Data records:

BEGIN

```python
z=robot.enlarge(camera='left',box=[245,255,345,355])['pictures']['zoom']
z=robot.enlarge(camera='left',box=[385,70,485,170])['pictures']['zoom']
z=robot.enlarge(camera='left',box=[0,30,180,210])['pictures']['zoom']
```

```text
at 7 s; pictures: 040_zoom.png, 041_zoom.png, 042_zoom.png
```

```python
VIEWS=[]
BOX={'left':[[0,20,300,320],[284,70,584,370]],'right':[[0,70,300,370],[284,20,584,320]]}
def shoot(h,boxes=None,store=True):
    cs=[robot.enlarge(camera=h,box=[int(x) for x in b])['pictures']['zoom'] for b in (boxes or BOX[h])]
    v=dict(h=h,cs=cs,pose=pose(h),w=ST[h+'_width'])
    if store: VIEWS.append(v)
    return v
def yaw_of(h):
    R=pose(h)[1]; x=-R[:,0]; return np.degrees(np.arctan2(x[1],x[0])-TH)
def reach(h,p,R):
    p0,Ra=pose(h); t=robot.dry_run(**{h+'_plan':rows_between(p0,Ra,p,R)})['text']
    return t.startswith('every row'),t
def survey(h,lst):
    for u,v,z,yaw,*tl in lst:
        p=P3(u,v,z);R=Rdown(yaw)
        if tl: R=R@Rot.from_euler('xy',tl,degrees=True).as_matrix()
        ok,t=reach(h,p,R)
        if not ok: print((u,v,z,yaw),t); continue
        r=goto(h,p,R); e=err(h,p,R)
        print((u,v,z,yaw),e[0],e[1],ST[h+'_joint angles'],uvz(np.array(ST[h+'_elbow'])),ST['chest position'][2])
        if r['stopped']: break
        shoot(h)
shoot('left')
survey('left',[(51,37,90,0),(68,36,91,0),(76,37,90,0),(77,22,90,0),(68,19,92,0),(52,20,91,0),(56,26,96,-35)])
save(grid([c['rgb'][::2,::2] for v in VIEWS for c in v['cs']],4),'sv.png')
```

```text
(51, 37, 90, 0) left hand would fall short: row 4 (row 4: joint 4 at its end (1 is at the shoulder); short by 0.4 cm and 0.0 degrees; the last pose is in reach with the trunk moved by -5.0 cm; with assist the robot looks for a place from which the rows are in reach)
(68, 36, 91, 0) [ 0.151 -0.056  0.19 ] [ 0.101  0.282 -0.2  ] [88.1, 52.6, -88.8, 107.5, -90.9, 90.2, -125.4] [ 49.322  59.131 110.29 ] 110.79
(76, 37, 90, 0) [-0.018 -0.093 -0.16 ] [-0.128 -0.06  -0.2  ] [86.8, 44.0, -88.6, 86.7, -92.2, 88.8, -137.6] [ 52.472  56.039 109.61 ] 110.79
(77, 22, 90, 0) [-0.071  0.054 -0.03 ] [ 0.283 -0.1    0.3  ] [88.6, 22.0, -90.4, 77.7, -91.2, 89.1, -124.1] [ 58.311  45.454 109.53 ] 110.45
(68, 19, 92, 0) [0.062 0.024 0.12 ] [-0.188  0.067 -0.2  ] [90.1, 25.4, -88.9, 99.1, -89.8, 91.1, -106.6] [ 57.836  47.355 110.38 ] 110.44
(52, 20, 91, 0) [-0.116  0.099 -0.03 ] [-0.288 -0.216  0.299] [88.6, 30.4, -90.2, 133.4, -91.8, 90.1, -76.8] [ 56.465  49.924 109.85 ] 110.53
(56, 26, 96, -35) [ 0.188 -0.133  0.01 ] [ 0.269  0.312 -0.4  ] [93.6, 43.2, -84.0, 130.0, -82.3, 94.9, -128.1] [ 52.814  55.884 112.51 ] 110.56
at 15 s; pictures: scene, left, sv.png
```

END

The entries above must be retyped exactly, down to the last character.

```python
z=robot.enlarge(camera='left',box=[245,255,345,355])['pictures']['zoom']
z=robot.enlarge(camera='left',box=[385,70,485,170])['pictures']['zoom']
z=robot.enlarge(camera='left',box=[0,30,180,210])['pictures']['zoom']
```

```text
at 7 s; pictures: 040_zoom.png, 041_zoom.png, 042_zoom.png
```

```python
VIEWS=[]
BOX={'left':[[0,20,300,320],[284,70,584,370]],'right':[[0,70,300,370],[284,20,584,320]]}
def shoot(h,boxes=None,store=True):
    cs=[robot.enlarge(camera=h,box=[int(x) for x in b])['pictures']['zoom'] for b in (boxes or BOX[h])]
    v=dict(h=h,cs=cs,pose=pose(h),w=ST[h+'_width'])
    if store: VIEWS.append(v)
    return v
def yaw_of(h):
    R=pose(h)[1]; x=-R[:,0]; return np.degrees(np.arctan2(x[1],x[0])-TH)
def reach(h,p,R):
    p0,Ra=pose(h); t=robot.dry_run(**{h+'_plan':rows_between(p0,Ra,p,R)})['text']
    return t.startswith('every row'),t
def survey(h,lst):
    for u,v,z,yaw,*tl in lst:
        p=P3(u,v,z);R=Rdown(yaw)
        if tl: R=R@Rot.from_euler('xy',tl,degrees=True).as_matrix()
        ok,t=reach(h,p,R)
        if not ok: print((u,v,z,yaw),t); continue
        r=goto(h,p,R); e=err(h,p,R)
        print((u,v,z,yaw),e[0],e[1],ST[h+'_joint angles'],uvz(np.array(ST[h+'_elbow'])),ST['chest position'][2])
        if r['stopped']: break
        shoot(h)
shoot('left')
survey('left',[(51,37,90,0),(68,36,91,0),(76,37,90,0),(77,22,90,0),(68,19,92,0),(52,20,91,0),(56,26,96,-35)])
save(grid([c['rgb'][::2,::2] for v in VIEWS for c in v['cs']],4),'sv.png')
```

```text
(51, 37, 90, 0) left hand would fall short: row 4 (row 4: joint 4 at its end (1 is at the shoulder); short by 0.4 cm and 0.0 degrees; the last pose is in reach with the trunk moved by -5.0 cm; with assist the robot looks for a place from which the rows are in reach)
(68, 36, 91, 0) [ 0.151 -0.056  0.19 ] [ 0.101  0.282 -0.2  ] [88.1, 52.6, -88.8, 107.5, -90.9, 90.2, -125.4] [ 49.322  59.131 110.29 ] 110.79
(76, 37, 90, 0) [-0.018 -0.093 -0.16 ] [-0.128 -0.06  -0.2  ] [86.8, 44.0, -88.6, 86.7, -92.2, 88.8, -137.6] [ 52.472  56.039 109.61 ] 110.79
(77, 22, 90, 0) [-0.071  0.054 -0.03 ] [ 0.283 -0.1    0.3  ] [88.6, 22.0, -90.4, 77.7, -91.2, 89.1, -124.1] [ 58.311  45.454 109.53 ] 110.45
(68, 19, 92, 0) [0.062 0.024 0.12 ] [-0.188  0.067 -0.2  ] [90.1, 25.4, -88.9, 99.1, -89.8, 91.1, -106.6] [ 57.836  47.355 110.38 ] 110.44
(52, 20, 91, 0) [-0.116  0.099 -0.03 ] [-0.288 -0.216  0.299] [88.6, 30.4, -90.2, 133.4, -91.8, 90.1, -76.8] [ 56.465  49.924 109.85 ] 110.53
(56, 26, 96, -35) [ 0.188 -0.133  0.01 ] [ 0.269  0.312 -0.4  ] [93.6, 43.2, -84.0, 130.0, -82.3, 94.9, -128.1] [ 52.814  55.884 112.51 ] 110.56
at 15 s; pictures: scene, left, sv.png
```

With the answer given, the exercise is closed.